The do-it-yourself festival now attracts sponsorship attention from some companies that haven't been do-it-yourself for decades. What do the indie makers and crafters think of this?

Caroline McCarthy Former Staff writer, CNET News
Caroline McCarthy, a CNET News staff writer, is a downtown Manhattanite happily addicted to social-media tools and restaurant blogs. Her pre-CNET resume includes interning at an IT security firm and brewing cappuccinos.
Caroline McCarthy
3 min read
The Ford Fiesta subcompact car was a big, splashy sponsor of World Maker Faire. Did the indie 'makers' welcome its presence? Caroline McCarthy/CNET

QUEENS, N.Y.--It was an almost inevitable question when you walked into the World Maker Faire at the New York Hall of Science this weekend: What do all these hardcore-indie home brew and crafting aficionados think of the fact that Ford Motor, Red Bull, Microsoft, Hewlett-Packard, and Time Warner Cable (and this site's own parent brand, CNET, which had sponsored the Maker Faire preparty on Friday night) had attached their brands to the festival?

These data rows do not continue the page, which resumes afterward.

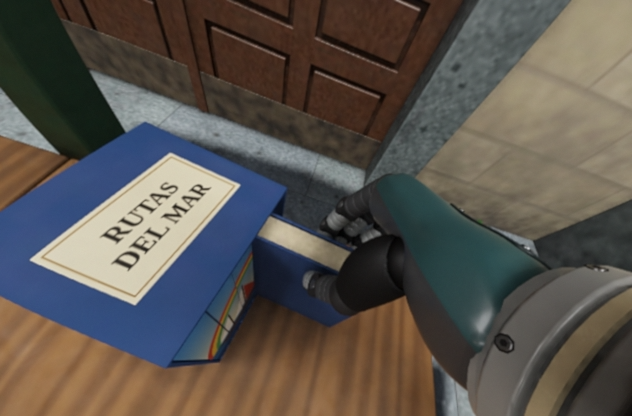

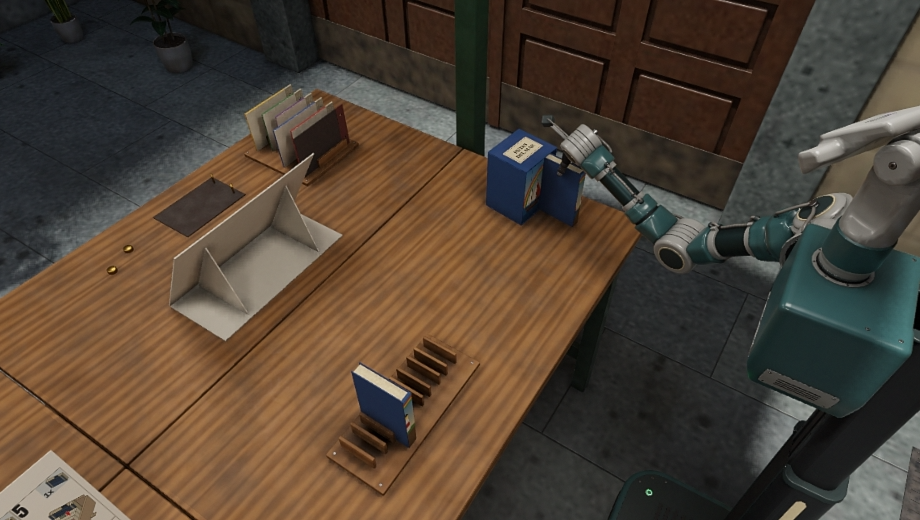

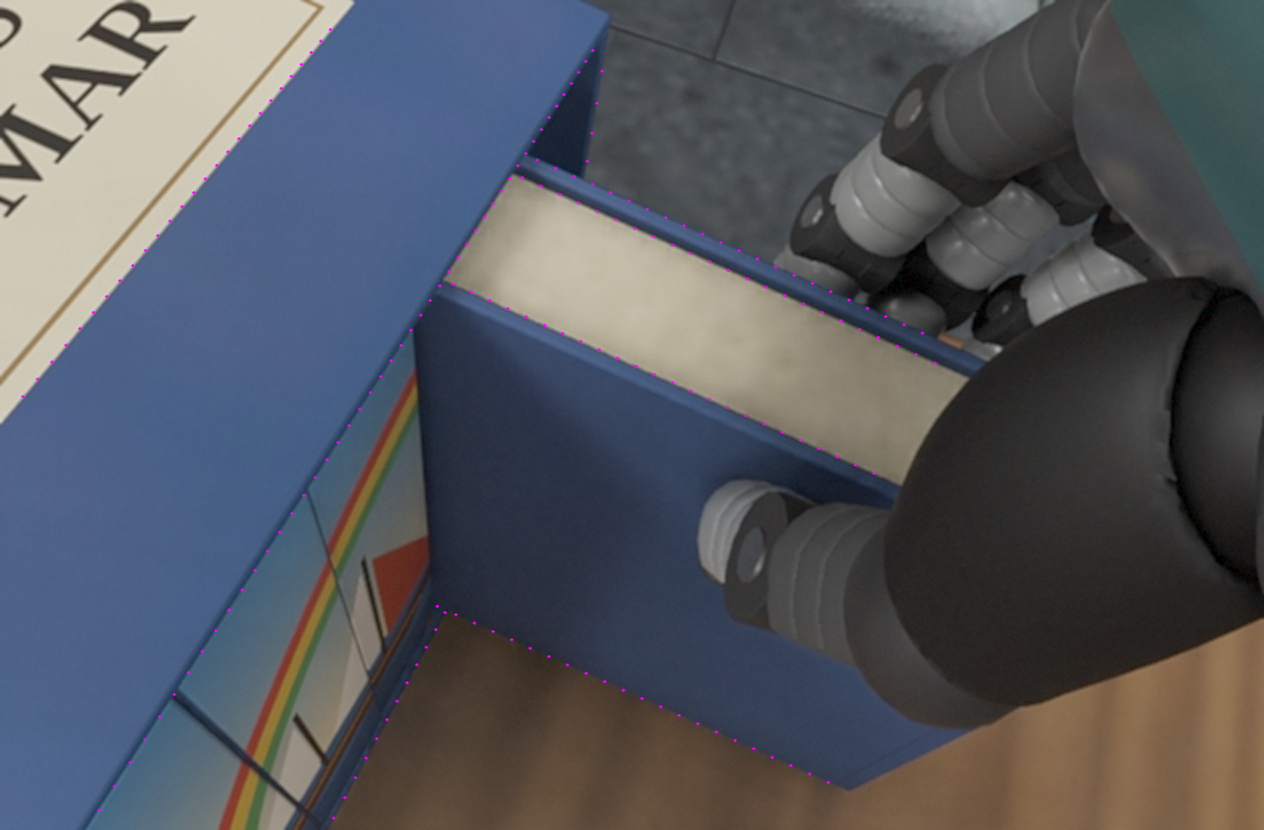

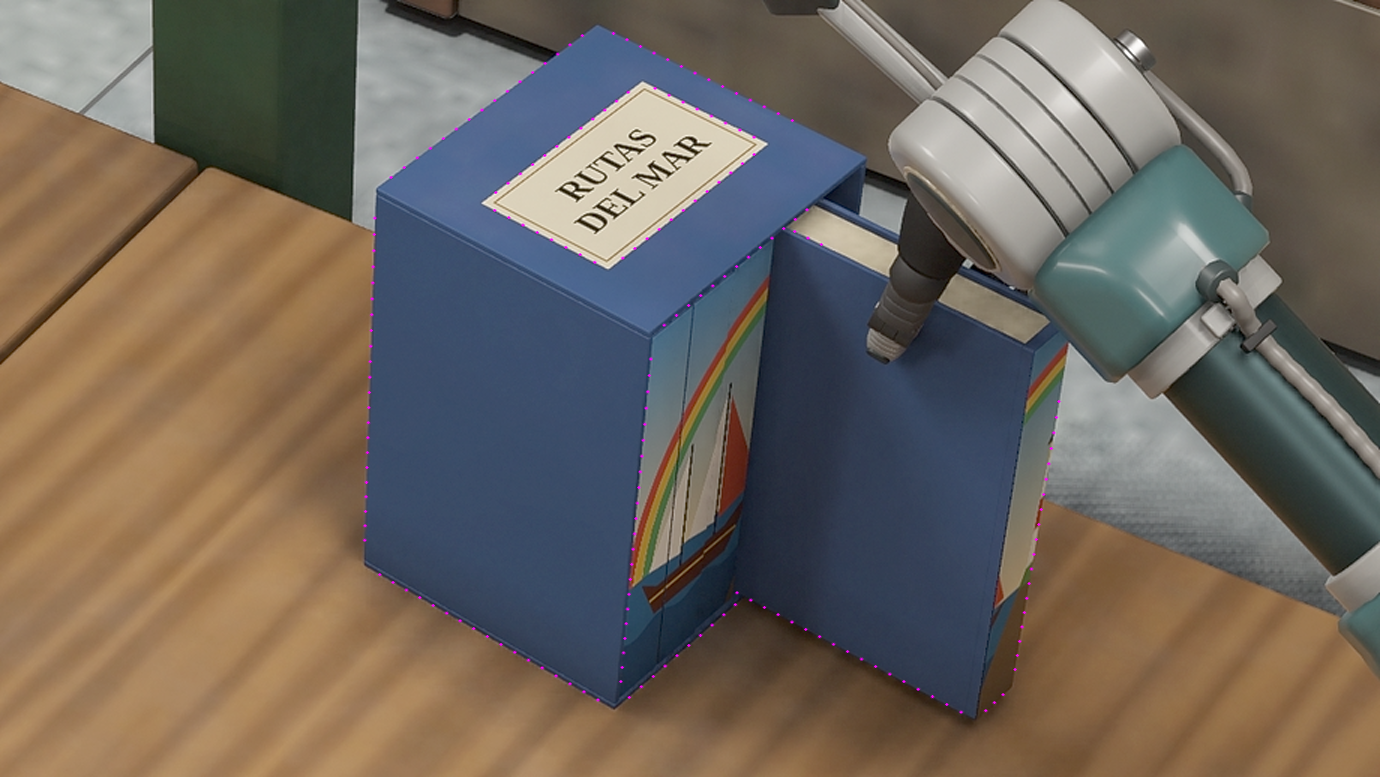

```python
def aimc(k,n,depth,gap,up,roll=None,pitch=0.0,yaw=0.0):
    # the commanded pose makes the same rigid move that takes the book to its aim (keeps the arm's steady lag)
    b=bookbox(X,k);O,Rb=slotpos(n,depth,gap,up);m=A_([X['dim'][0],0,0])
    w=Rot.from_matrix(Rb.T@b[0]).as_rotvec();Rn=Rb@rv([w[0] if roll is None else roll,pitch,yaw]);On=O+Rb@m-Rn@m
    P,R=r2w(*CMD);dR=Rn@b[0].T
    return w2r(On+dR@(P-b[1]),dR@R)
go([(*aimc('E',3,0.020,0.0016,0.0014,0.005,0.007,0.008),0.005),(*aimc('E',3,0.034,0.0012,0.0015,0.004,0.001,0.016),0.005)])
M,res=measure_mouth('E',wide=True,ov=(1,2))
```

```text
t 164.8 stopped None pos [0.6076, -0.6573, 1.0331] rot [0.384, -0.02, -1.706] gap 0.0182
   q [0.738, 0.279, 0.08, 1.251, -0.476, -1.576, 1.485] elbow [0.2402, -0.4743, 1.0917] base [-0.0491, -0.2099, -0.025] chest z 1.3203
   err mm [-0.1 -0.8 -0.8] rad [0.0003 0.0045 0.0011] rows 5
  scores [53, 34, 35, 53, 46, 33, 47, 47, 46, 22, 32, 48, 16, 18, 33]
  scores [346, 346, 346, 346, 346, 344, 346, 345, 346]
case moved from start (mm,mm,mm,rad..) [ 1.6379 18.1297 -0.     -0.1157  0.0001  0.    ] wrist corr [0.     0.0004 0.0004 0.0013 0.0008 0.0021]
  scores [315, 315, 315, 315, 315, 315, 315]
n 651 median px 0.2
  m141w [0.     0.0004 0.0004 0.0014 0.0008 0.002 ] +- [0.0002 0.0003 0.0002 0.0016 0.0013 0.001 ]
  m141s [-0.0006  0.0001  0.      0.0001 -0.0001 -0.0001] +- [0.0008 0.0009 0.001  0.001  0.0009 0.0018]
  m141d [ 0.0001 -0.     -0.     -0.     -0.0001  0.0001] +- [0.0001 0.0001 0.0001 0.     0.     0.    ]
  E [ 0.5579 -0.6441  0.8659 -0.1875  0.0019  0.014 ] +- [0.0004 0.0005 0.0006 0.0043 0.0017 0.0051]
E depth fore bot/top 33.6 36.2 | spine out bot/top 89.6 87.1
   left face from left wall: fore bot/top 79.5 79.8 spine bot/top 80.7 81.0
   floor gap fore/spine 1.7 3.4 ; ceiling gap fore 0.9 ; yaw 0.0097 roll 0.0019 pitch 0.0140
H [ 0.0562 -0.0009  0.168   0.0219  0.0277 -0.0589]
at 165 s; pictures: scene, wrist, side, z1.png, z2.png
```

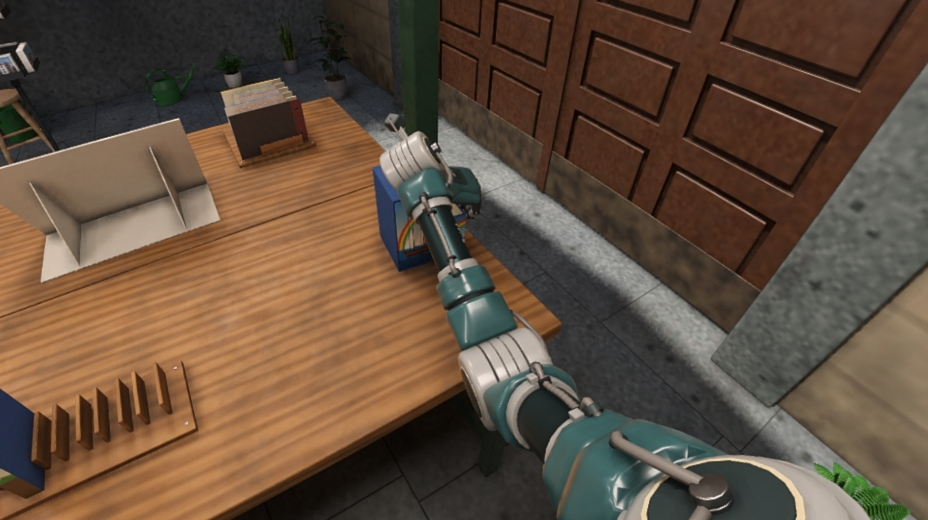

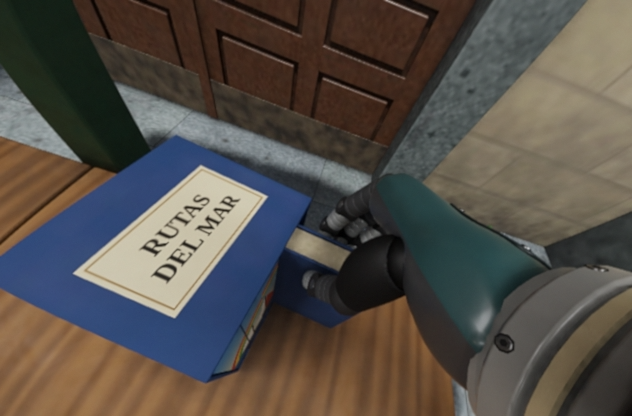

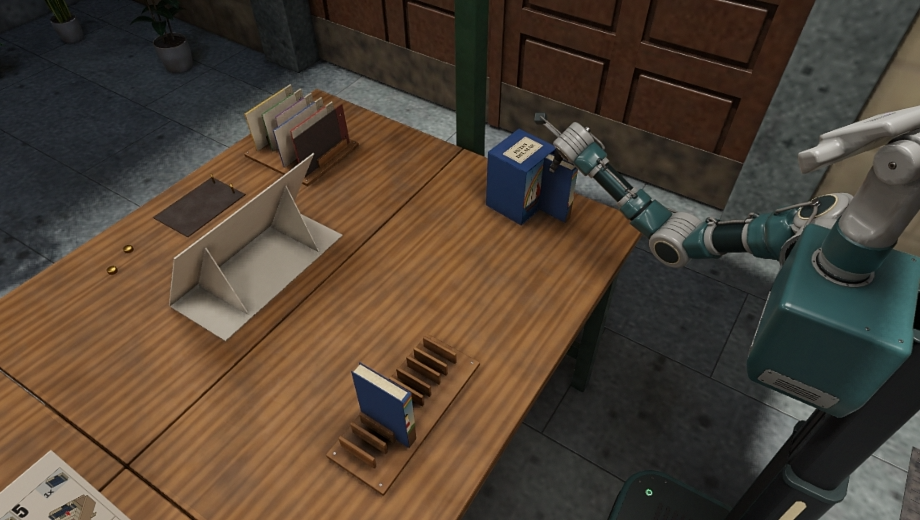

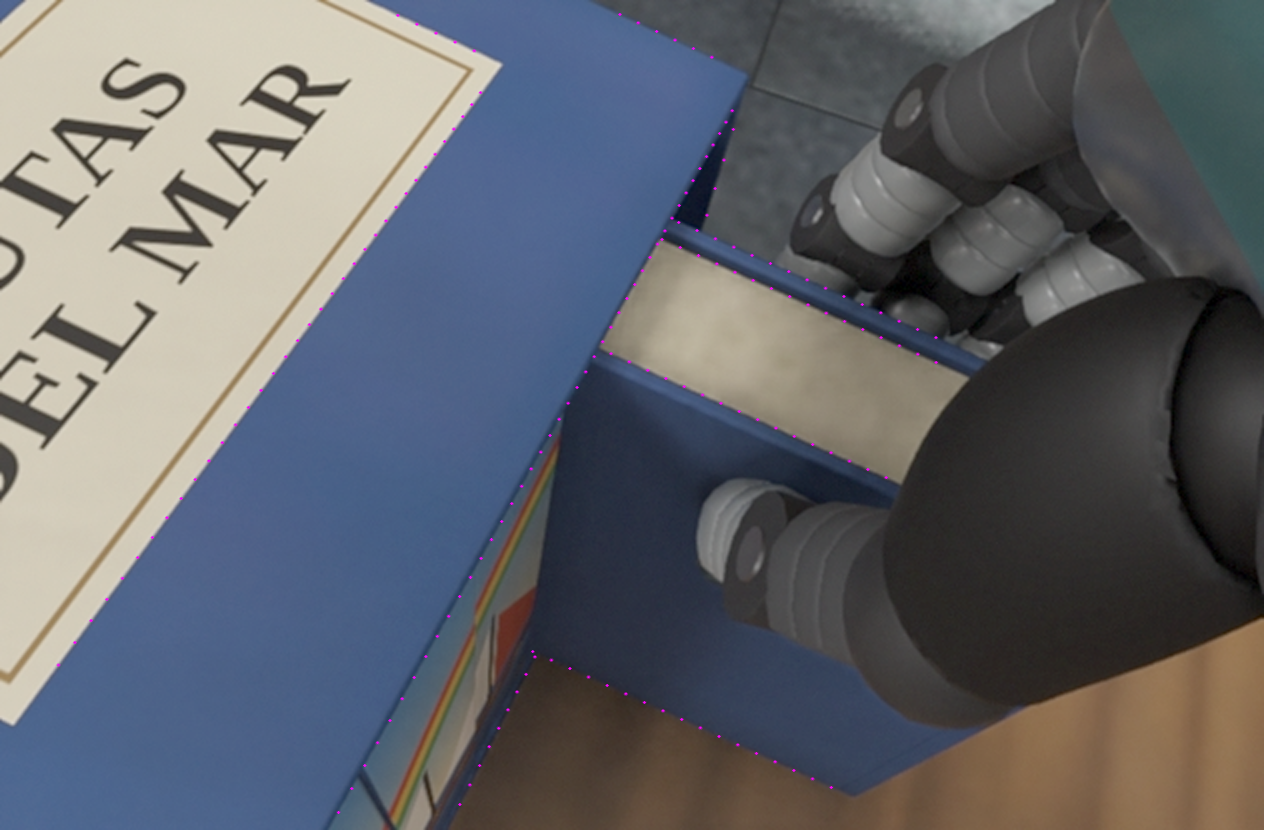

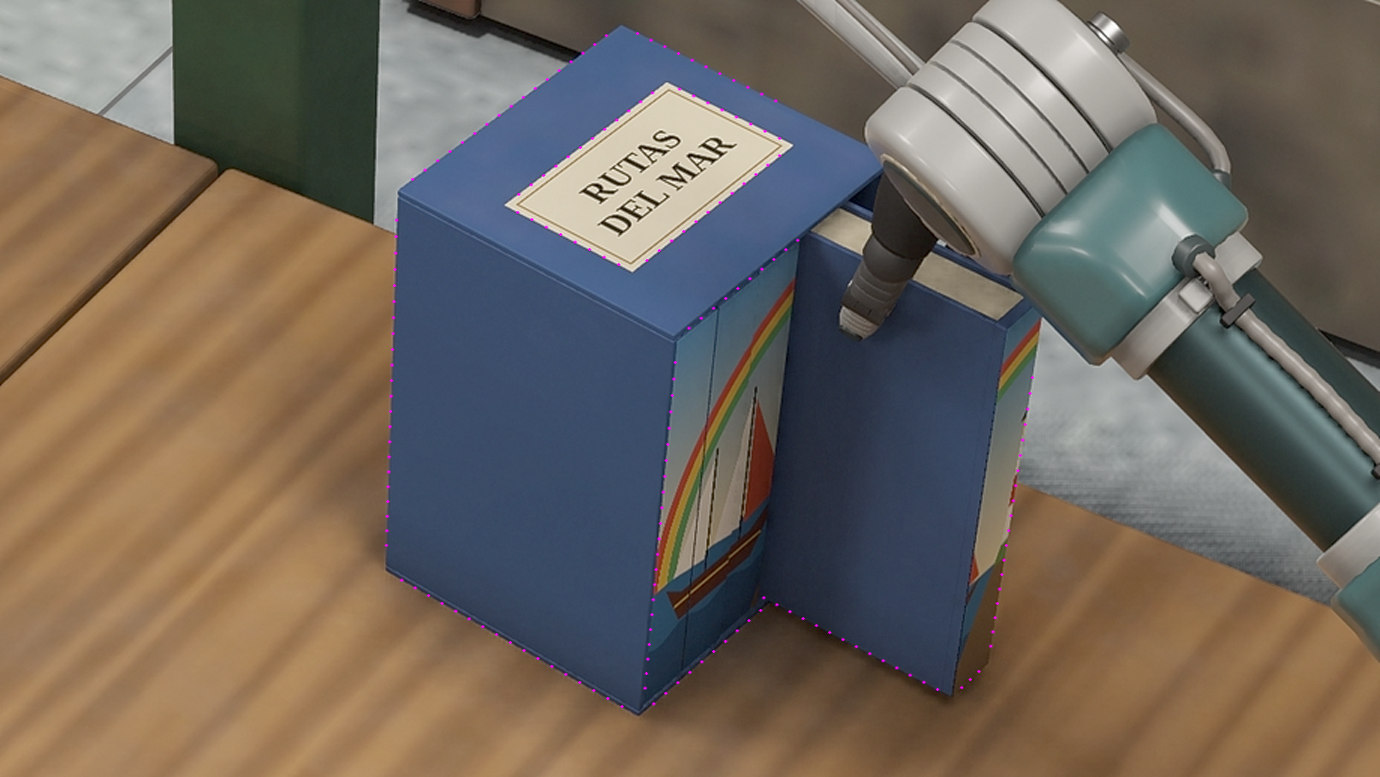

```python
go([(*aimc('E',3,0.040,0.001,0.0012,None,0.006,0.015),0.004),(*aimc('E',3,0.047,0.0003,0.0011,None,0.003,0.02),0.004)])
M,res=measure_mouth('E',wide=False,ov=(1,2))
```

After all, the culture of "making" has gone mainstream. Gerard Nebesky, the chef in charge of Maker Faire's traditional paella dish, has appeared on celebrity cooking competition show "Bobby Flay's Throwdown," and the do-it-yourself festival's headliners, like the "mad scientists" blowing up Mentos and Diet Coke, have gone beyond YouTube stardom into the public imagination. Even prim publication Martha Stewart Living had a big setup at Maker Faire's crafting expo, looking particularly staid alongside indie greeting-card vendors like MaybeYouShouldDie.com, which prints many a slogan that this publication cannot reprint, and McBitterson's Tasteless Wares, which hawked stylized birthday cards emblazoned with "Have a good birthday, or I'll kill this kitten!"

Watch this: Maker Faire 2010 NYC

So, to rephrase the question: Just how welcome are the likes of Ford, promoting its new Fiesta subcompact car, at a wacky culture bonanza where one of the prime attractions involves gratuitously destroying a car?

Surprisingly, the "makers" don't seem to mind.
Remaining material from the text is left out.